I precedenti: l’Italia è stata già condannata quattro volte. A Strasburgo erano stati presentati diversi ricorsi l’estate scorsa. A causa delle cattive condizioni di detenzione la Corte di Strasburgo ha già condannato l’Italia quattro volte in quattro anni, di cui l’ultima l’estate scorsa per aver violato l‘articolo 3 della Convenzione europea dei diritti umani. Che sancisce che nessuno può essere sottoposto a trattamenti inumani e degradanti, anche se, secondo Strasburgo, l’Italia era venuta meno ai suoi obblighi non volontariamente ma per ”inerzia e mancanza di diligenza”.
Simbolico in passato il caso di Franco Scoppola, per cui la Corte ha inflitto due delle quattro condanne all’Italia: la prima arrivata nel giugno del 2008 e la seconda questa settimana, per averlo tenuto in carcere nonostante medici e magistrati avessero appurato che questo gli impediva di essere curato adeguatamente e, anzi, aggravava la sua situazione già compromessa. Scoppola doveva essere subito trasferito in una struttura sanitaria adeguata o messo agli arresti domiciliari, ma sono occorsi più di tre anni perché questo accadesse.

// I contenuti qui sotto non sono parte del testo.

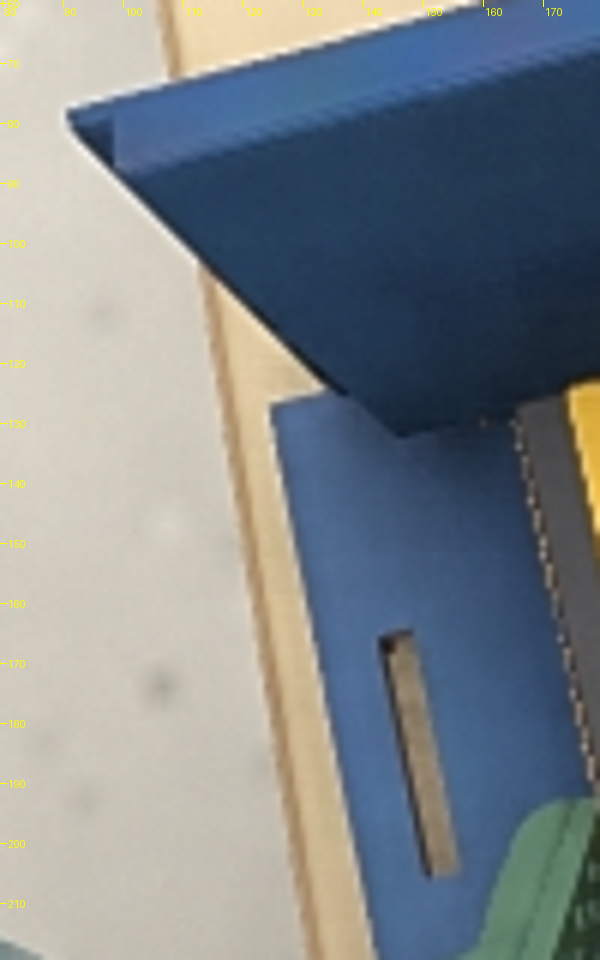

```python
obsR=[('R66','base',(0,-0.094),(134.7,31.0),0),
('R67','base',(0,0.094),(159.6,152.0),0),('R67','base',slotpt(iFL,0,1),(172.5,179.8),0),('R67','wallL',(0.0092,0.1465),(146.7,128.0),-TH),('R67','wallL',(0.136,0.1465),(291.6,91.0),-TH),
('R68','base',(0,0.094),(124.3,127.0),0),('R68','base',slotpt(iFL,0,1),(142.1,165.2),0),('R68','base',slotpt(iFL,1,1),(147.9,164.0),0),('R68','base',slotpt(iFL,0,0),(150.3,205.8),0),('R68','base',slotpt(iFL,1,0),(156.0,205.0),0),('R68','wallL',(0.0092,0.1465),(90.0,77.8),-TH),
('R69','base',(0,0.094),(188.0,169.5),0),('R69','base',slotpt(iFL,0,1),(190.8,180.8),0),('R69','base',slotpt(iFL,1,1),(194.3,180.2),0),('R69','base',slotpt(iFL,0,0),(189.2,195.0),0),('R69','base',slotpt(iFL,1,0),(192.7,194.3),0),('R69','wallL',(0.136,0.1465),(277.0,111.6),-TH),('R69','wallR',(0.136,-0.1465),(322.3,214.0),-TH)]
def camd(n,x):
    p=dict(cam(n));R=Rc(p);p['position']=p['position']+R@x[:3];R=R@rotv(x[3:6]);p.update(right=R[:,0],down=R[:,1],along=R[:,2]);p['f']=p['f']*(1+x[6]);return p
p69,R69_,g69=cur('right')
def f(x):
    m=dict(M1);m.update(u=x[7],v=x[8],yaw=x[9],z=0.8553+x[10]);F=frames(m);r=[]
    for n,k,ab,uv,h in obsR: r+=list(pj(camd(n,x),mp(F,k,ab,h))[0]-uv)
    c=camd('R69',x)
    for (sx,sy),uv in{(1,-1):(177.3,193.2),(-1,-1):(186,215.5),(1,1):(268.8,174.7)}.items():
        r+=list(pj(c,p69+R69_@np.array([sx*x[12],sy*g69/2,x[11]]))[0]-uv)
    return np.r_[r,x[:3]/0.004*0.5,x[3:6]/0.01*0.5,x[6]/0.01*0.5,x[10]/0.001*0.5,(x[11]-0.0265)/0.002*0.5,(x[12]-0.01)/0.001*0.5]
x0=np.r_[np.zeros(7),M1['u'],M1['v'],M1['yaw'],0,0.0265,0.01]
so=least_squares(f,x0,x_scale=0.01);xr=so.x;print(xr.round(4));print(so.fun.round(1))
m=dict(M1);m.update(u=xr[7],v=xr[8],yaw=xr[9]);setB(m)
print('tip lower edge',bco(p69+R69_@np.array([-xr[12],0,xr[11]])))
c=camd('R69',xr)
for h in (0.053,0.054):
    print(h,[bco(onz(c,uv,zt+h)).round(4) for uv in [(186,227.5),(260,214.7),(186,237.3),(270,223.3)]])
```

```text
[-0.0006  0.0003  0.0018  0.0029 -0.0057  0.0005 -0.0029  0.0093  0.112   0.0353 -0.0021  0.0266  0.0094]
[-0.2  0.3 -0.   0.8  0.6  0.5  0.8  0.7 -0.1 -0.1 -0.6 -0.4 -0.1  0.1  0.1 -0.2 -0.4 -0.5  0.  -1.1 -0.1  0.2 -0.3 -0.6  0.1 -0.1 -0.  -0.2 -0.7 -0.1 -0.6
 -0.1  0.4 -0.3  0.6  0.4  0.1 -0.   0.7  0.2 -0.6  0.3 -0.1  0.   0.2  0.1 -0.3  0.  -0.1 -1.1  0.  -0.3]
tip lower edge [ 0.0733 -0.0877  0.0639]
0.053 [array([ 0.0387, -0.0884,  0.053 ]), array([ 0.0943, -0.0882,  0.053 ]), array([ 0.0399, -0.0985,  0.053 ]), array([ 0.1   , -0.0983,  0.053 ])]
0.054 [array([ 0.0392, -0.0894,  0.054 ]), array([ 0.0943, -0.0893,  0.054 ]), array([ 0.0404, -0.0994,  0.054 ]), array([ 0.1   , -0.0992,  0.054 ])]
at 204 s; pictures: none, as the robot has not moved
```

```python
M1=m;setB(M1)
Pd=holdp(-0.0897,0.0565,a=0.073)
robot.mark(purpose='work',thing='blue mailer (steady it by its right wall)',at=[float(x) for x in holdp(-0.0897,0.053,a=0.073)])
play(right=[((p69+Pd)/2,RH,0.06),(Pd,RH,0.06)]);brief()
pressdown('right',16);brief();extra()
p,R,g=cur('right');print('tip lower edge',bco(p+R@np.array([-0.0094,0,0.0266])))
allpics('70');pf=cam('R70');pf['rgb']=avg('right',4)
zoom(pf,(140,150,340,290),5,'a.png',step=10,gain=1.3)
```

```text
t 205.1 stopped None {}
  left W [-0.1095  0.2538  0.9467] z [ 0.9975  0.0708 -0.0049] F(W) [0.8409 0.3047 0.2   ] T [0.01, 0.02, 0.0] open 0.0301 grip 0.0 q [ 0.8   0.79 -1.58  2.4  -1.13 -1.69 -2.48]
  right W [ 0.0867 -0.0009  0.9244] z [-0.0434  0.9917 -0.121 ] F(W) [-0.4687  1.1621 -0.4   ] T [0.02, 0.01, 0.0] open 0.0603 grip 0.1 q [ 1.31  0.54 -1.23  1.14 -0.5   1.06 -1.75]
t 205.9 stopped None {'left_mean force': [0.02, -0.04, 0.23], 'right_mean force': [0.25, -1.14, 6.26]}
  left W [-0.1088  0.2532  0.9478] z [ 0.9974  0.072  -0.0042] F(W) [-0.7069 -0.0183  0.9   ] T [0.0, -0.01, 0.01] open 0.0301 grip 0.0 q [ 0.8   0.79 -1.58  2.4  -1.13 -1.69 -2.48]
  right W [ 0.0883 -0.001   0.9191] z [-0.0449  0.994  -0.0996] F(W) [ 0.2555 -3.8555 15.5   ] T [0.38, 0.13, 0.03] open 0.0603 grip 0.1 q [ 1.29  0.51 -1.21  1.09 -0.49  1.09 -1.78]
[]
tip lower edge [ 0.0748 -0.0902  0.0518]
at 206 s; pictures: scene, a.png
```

Altro nodo messo in evidenza sia dal caso Scoppola che da quello di un altro detenuto, Salvatore Cara-Damiano, per cui l’Italia ha subito una delle altre condanne, e’ l’inadeguatezza anche di quelle strutture carcerarie in teoria specializzate nella dentenzione dei malati gravi come il carcere di Parma (dove entrambi erano detenuti), preposto ad accogliere carcerati con problemi motori e a offrire cure adeguate per i casi più difficili.
La Corte ha condannato l’Italia già una volta nel 2009 per il caso di Izet Sulejmanovic, detenuto in una cella in cui aveva a disposizione meno di tre metri quadrati quando secondo gli standard internazionali dovrebbero essere 7. Alla Corte, pero’, ora pendono più di mille ricorsi di detenuti, che lamentano ugualmente celle non in linea con gli standard e altri disservizi, come la mancanza di acqua calda nelle docce. Il governo italiano nel novembre 2011 aveva presentato a Strasburgo il piano carceri per dimostrare che sta agendo in modo da non essere nuovamente condannato. Il Comitato dei ministri del Consiglio d’Europa, organo incaricato di verificare se gli stati membri rispettano le sentenze della Corte, aveva però chiesto a Roma di dimostrare con i numeri come questo piano ridurrà il sovraffollamento, e di specificare se i magistrati, che adesso possono risarcire i detenuti per mancanza di spazio nella cella, hanno anche il potere di migliorare effettivamente la loro condizione detentiva.